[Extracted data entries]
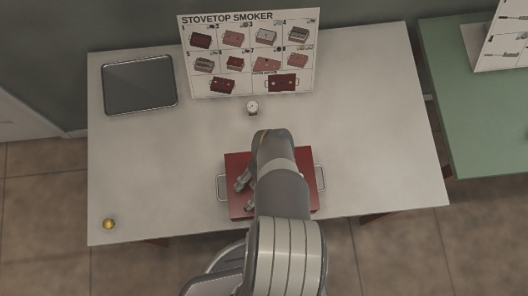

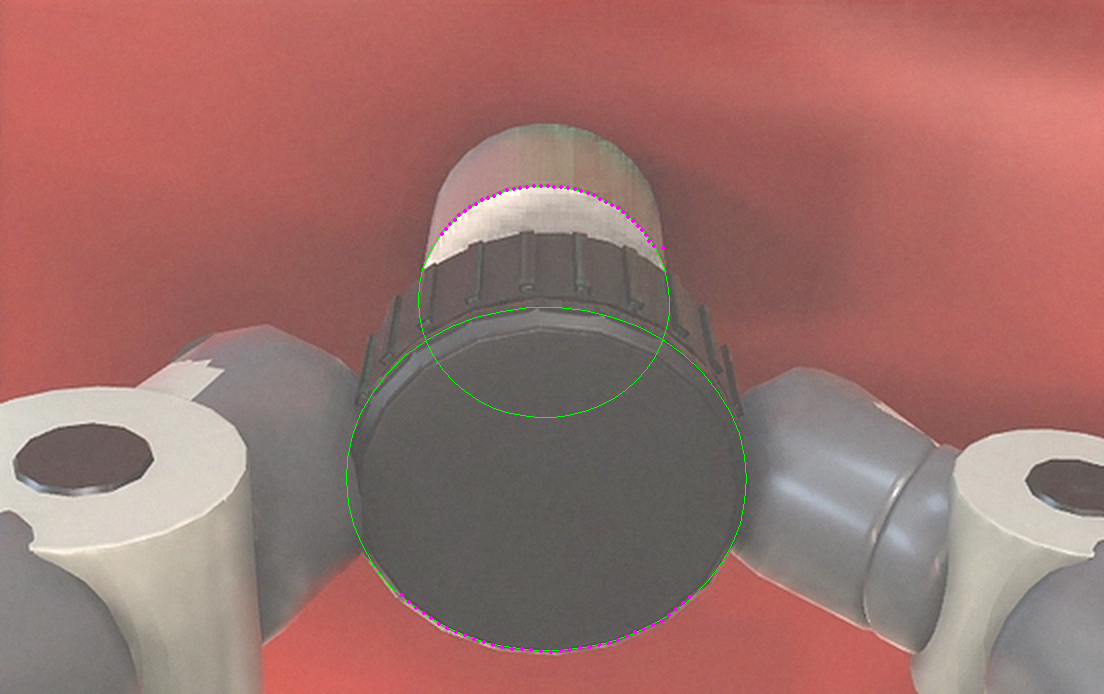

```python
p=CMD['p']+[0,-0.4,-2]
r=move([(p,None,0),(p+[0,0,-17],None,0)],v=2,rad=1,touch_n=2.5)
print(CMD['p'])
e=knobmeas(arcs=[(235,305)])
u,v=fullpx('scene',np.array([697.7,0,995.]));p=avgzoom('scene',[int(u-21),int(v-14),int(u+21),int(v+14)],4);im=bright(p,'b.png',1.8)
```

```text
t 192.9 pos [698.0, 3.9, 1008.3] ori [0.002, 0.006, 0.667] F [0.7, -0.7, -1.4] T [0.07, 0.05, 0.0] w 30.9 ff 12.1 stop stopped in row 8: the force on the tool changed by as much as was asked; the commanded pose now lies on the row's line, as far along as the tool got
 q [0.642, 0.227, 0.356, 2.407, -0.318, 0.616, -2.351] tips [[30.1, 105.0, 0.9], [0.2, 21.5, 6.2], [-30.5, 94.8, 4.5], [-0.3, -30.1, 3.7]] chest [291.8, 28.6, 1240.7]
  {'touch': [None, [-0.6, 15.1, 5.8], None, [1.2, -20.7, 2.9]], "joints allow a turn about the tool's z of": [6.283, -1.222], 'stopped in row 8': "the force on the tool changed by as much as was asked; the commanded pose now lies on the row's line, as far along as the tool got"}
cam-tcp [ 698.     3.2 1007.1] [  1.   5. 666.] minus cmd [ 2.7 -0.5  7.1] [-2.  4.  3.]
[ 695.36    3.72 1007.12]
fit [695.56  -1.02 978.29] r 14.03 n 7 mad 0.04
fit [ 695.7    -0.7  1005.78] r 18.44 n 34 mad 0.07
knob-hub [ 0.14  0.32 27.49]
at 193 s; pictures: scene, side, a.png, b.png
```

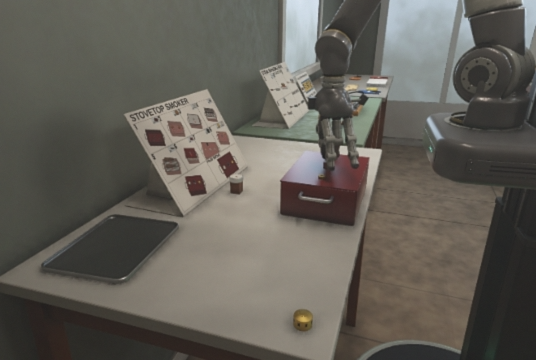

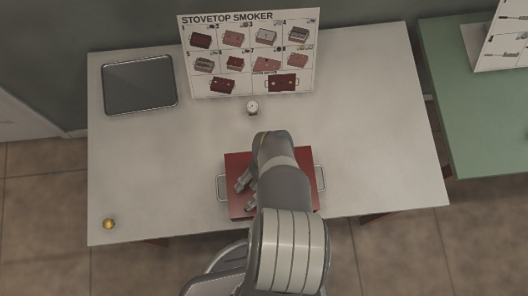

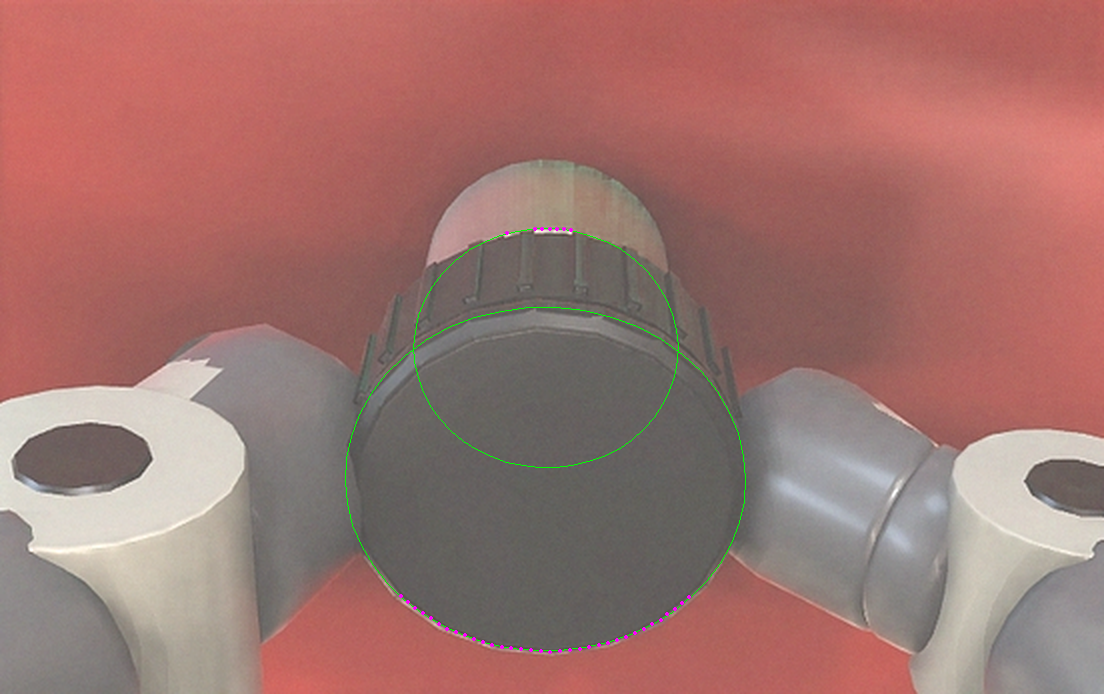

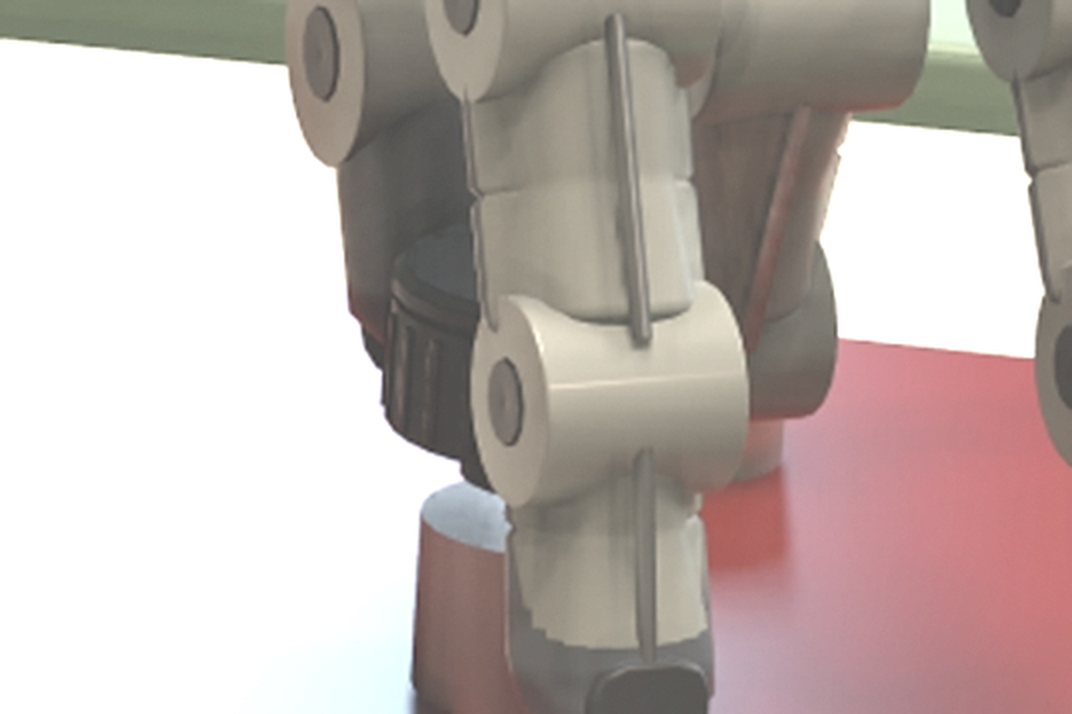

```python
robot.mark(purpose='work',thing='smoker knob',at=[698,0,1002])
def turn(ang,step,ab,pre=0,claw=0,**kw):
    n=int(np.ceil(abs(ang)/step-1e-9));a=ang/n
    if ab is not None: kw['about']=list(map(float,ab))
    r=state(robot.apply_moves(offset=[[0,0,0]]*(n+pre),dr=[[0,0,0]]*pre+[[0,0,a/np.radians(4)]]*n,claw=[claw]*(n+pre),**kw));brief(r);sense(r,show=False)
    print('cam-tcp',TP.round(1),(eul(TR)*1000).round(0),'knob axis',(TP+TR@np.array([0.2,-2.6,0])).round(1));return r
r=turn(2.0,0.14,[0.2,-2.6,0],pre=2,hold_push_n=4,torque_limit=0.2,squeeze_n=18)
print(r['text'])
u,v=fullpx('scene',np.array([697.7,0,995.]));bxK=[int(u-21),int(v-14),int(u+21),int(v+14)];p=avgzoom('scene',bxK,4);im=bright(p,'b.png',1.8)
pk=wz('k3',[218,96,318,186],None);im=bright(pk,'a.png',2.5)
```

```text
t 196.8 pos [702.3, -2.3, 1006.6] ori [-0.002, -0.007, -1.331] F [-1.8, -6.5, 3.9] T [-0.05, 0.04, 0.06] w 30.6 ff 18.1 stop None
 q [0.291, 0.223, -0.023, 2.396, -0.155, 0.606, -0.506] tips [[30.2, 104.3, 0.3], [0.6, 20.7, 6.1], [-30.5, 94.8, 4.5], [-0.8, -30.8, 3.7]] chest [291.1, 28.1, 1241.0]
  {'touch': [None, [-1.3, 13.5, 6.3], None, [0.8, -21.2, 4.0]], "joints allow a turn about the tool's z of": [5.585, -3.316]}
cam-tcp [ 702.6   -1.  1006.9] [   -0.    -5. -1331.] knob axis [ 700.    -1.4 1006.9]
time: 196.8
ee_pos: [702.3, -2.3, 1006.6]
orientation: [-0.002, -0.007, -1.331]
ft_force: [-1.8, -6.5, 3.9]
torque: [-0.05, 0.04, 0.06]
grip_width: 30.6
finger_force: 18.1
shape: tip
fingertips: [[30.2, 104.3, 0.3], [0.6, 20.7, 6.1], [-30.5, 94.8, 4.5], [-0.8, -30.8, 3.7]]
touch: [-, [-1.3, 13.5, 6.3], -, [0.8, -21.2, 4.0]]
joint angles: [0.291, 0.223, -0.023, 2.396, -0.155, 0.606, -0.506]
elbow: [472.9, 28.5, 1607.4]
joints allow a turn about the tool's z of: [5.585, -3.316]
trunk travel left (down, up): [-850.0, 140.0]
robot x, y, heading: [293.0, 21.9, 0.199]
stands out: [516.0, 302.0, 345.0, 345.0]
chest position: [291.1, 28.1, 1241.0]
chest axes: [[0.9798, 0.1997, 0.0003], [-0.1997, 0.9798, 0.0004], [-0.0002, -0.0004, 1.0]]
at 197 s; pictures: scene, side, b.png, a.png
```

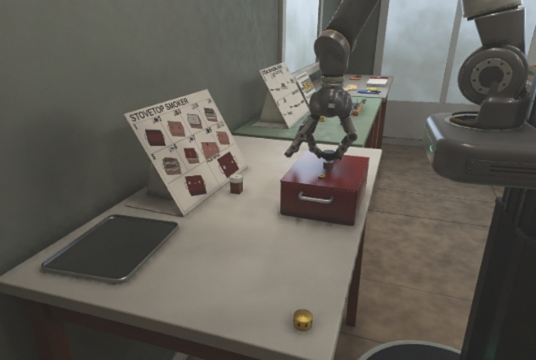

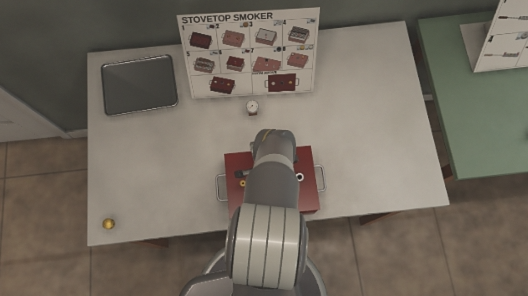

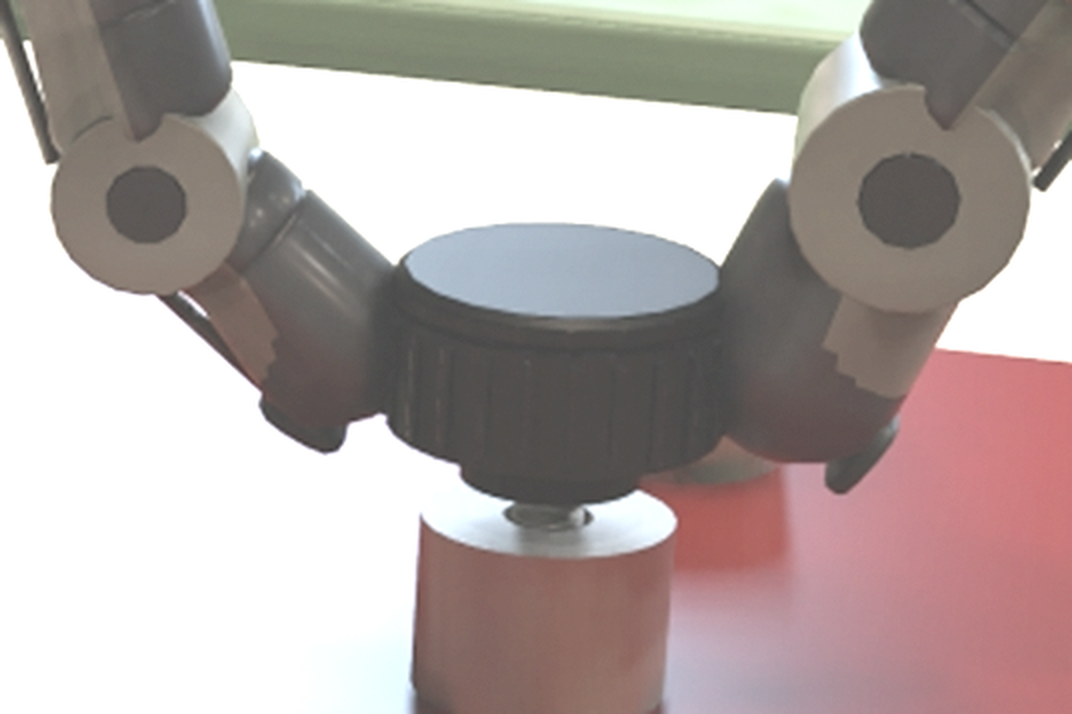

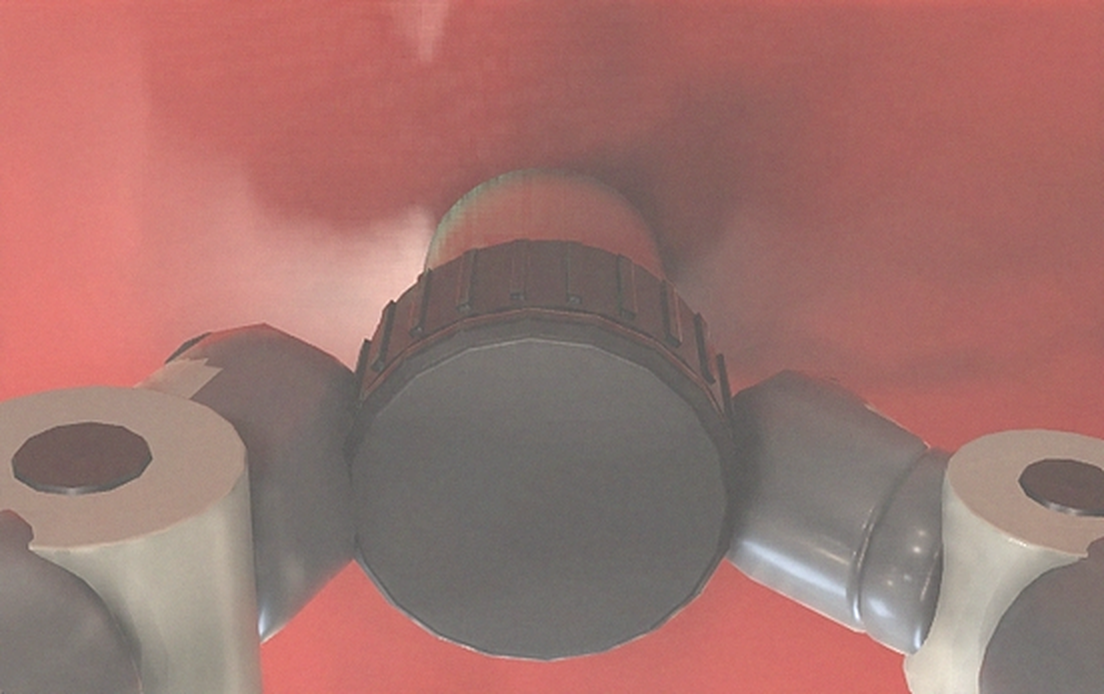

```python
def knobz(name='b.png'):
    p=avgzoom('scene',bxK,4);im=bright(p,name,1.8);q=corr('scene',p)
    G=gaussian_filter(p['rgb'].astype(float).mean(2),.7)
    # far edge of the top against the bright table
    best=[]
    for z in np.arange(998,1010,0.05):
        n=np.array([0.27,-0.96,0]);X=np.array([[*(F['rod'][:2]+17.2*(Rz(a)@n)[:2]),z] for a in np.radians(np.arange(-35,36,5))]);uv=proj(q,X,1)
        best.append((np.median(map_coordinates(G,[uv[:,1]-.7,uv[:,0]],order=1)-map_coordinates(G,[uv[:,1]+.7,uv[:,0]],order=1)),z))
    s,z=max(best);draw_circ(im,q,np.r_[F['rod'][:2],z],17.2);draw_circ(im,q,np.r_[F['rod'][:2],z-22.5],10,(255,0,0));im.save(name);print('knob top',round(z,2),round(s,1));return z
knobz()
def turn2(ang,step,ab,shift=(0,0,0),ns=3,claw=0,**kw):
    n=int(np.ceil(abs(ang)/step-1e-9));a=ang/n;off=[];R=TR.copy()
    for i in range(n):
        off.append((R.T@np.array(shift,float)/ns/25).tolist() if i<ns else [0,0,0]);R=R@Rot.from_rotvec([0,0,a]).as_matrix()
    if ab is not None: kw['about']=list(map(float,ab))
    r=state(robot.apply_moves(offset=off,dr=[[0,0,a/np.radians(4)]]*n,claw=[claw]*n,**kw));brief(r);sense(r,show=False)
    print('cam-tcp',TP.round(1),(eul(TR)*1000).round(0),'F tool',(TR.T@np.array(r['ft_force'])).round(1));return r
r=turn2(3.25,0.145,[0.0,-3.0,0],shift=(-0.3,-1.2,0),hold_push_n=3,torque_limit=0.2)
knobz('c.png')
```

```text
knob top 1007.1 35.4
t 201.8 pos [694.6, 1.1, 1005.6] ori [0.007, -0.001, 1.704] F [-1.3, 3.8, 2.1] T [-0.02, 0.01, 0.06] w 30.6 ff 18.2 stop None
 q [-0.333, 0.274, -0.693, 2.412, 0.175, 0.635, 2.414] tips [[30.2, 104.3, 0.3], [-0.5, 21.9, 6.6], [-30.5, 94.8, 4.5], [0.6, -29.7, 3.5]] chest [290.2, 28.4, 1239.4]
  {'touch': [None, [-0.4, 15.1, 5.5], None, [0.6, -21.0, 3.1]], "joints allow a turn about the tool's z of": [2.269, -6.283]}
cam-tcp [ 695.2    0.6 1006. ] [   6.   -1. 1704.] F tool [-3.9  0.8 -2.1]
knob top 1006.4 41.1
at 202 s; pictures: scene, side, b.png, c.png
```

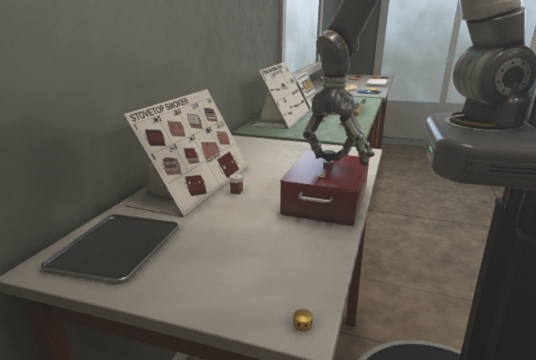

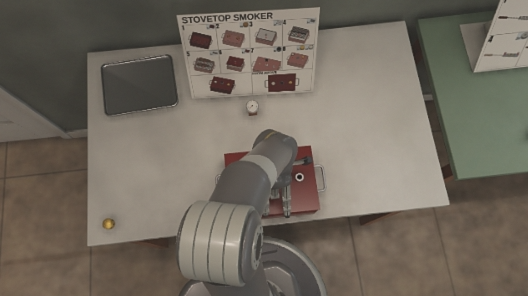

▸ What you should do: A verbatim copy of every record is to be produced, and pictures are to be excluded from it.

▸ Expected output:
```python
p=CMD['p']+[0,-0.4,-2]
r=move([(p,None,0),(p+[0,0,-17],None,0)],v=2,rad=1,touch_n=2.5)
print(CMD['p'])
e=knobmeas(arcs=[(235,305)])
u,v=fullpx('scene',np.array([697.7,0,995.]));p=avgzoom('scene',[int(u-21),int(v-14),int(u+21),int(v+14)],4);im=bright(p,'b.png',1.8)
```

```text
t 192.9 pos [698.0, 3.9, 1008.3] ori [0.002, 0.006, 0.667] F [0.7, -0.7, -1.4] T [0.07, 0.05, 0.0] w 30.9 ff 12.1 stop stopped in row 8: the force on the tool changed by as much as was asked; the commanded pose now lies on the row's line, as far along as the tool got
 q [0.642, 0.227, 0.356, 2.407, -0.318, 0.616, -2.351] tips [[30.1, 105.0, 0.9], [0.2, 21.5, 6.2], [-30.5, 94.8, 4.5], [-0.3, -30.1, 3.7]] chest [291.8, 28.6, 1240.7]
  {'touch': [None, [-0.6, 15.1, 5.8], None, [1.2, -20.7, 2.9]], "joints allow a turn about the tool's z of": [6.283, -1.222], 'stopped in row 8': "the force on the tool changed by as much as was asked; the commanded pose now lies on the row's line, as far along as the tool got"}
cam-tcp [ 698.     3.2 1007.1] [  1.   5. 666.] minus cmd [ 2.7 -0.5  7.1] [-2.  4.  3.]
[ 695.36    3.72 1007.12]
fit [695.56  -1.02 978.29] r 14.03 n 7 mad 0.04
fit [ 695.7    -0.7  1005.78] r 18.44 n 34 mad 0.07
knob-hub [ 0.14  0.32 27.49]
at 193 s; pictures: scene, side, a.png, b.png
```





```python
robot.mark(purpose='work',thing='smoker knob',at=[698,0,1002])
def turn(ang,step,ab,pre=0,claw=0,**kw):
    n=int(np.ceil(abs(ang)/step-1e-9));a=ang/n
    if ab is not None: kw['about']=list(map(float,ab))
    r=state(robot.apply_moves(offset=[[0,0,0]]*(n+pre),dr=[[0,0,0]]*pre+[[0,0,a/np.radians(4)]]*n,claw=[claw]*(n+pre),**kw));brief(r);sense(r,show=False)
    print('cam-tcp',TP.round(1),(eul(TR)*1000).round(0),'knob axis',(TP+TR@np.array([0.2,-2.6,0])).round(1));return r
r=turn(2.0,0.14,[0.2,-2.6,0],pre=2,hold_push_n=4,torque_limit=0.2,squeeze_n=18)
print(r['text'])
u,v=fullpx('scene',np.array([697.7,0,995.]));bxK=[int(u-21),int(v-14),int(u+21),int(v+14)];p=avgzoom('scene',bxK,4);im=bright(p,'b.png',1.8)
pk=wz('k3',[218,96,318,186],None);im=bright(pk,'a.png',2.5)
```

```text
t 196.8 pos [702.3, -2.3, 1006.6] ori [-0.002, -0.007, -1.331] F [-1.8, -6.5, 3.9] T [-0.05, 0.04, 0.06] w 30.6 ff 18.1 stop None
 q [0.291, 0.223, -0.023, 2.396, -0.155, 0.606, -0.506] tips [[30.2, 104.3, 0.3], [0.6, 20.7, 6.1], [-30.5, 94.8, 4.5], [-0.8, -30.8, 3.7]] chest [291.1, 28.1, 1241.0]
  {'touch': [None, [-1.3, 13.5, 6.3], None, [0.8, -21.2, 4.0]], "joints allow a turn about the tool's z of": [5.585, -3.316]}
cam-tcp [ 702.6   -1.  1006.9] [   -0.    -5. -1331.] knob axis [ 700.    -1.4 1006.9]
time: 196.8
ee_pos: [702.3, -2.3, 1006.6]
orientation: [-0.002, -0.007, -1.331]
ft_force: [-1.8, -6.5, 3.9]
torque: [-0.05, 0.04, 0.06]
grip_width: 30.6
finger_force: 18.1
shape: tip
fingertips: [[30.2, 104.3, 0.3], [0.6, 20.7, 6.1], [-30.5, 94.8, 4.5], [-0.8, -30.8, 3.7]]
touch: [-, [-1.3, 13.5, 6.3], -, [0.8, -21.2, 4.0]]
joint angles: [0.291, 0.223, -0.023, 2.396, -0.155, 0.606, -0.506]
elbow: [472.9, 28.5, 1607.4]
joints allow a turn about the tool's z of: [5.585, -3.316]
trunk travel left (down, up): [-850.0, 140.0]
robot x, y, heading: [293.0, 21.9, 0.199]
stands out: [516.0, 302.0, 345.0, 345.0]
chest position: [291.1, 28.1, 1241.0]
chest axes: [[0.9798, 0.1997, 0.0003], [-0.1997, 0.9798, 0.0004], [-0.0002, -0.0004, 1.0]]
at 197 s; pictures: scene, side, b.png, a.png
```





```python
def knobz(name='b.png'):
    p=avgzoom('scene',bxK,4);im=bright(p,name,1.8);q=corr('scene',p)
    G=gaussian_filter(p['rgb'].astype(float).mean(2),.7)
    # far edge of the top against the bright table
    best=[]
    for z in np.arange(998,1010,0.05):
        n=np.array([0.27,-0.96,0]);X=np.array([[*(F['rod'][:2]+17.2*(Rz(a)@n)[:2]),z] for a in np.radians(np.arange(-35,36,5))]);uv=proj(q,X,1)
        best.append((np.median(map_coordinates(G,[uv[:,1]-.7,uv[:,0]],order=1)-map_coordinates(G,[uv[:,1]+.7,uv[:,0]],order=1)),z))
    s,z=max(best);draw_circ(im,q,np.r_[F['rod'][:2],z],17.2);draw_circ(im,q,np.r_[F['rod'][:2],z-22.5],10,(255,0,0));im.save(name);print('knob top',round(z,2),round(s,1));return z
knobz()
def turn2(ang,step,ab,shift=(0,0,0),ns=3,claw=0,**kw):
    n=int(np.ceil(abs(ang)/step-1e-9));a=ang/n;off=[];R=TR.copy()
    for i in range(n):
        off.append((R.T@np.array(shift,float)/ns/25).tolist() if i<ns else [0,0,0]);R=R@Rot.from_rotvec([0,0,a]).as_matrix()
    if ab is not None: kw['about']=list(map(float,ab))
    r=state(robot.apply_moves(offset=off,dr=[[0,0,a/np.radians(4)]]*n,claw=[claw]*n,**kw));brief(r);sense(r,show=False)
    print('cam-tcp',TP.round(1),(eul(TR)*1000).round(0),'F tool',(TR.T@np.array(r['ft_force'])).round(1));return r
r=turn2(3.25,0.145,[0.0,-3.0,0],shift=(-0.3,-1.2,0),hold_push_n=3,torque_limit=0.2)
knobz('c.png')
```

```text
knob top 1007.1 35.4
t 201.8 pos [694.6, 1.1, 1005.6] ori [0.007, -0.001, 1.704] F [-1.3, 3.8, 2.1] T [-0.02, 0.01, 0.06] w 30.6 ff 18.2 stop None
 q [-0.333, 0.274, -0.693, 2.412, 0.175, 0.635, 2.414] tips [[30.2, 104.3, 0.3], [-0.5, 21.9, 6.6], [-30.5, 94.8, 4.5], [0.6, -29.7, 3.5]] chest [290.2, 28.4, 1239.4]
  {'touch': [None, [-0.4, 15.1, 5.5], None, [0.6, -21.0, 3.1]], "joints allow a turn about the tool's z of": [2.269, -6.283]}
cam-tcp [ 695.2    0.6 1006. ] [   6.   -1. 1704.] F tool [-3.9  0.8 -2.1]
knob top 1006.4 41.1
at 202 s; pictures: scene, side, b.png, c.png
```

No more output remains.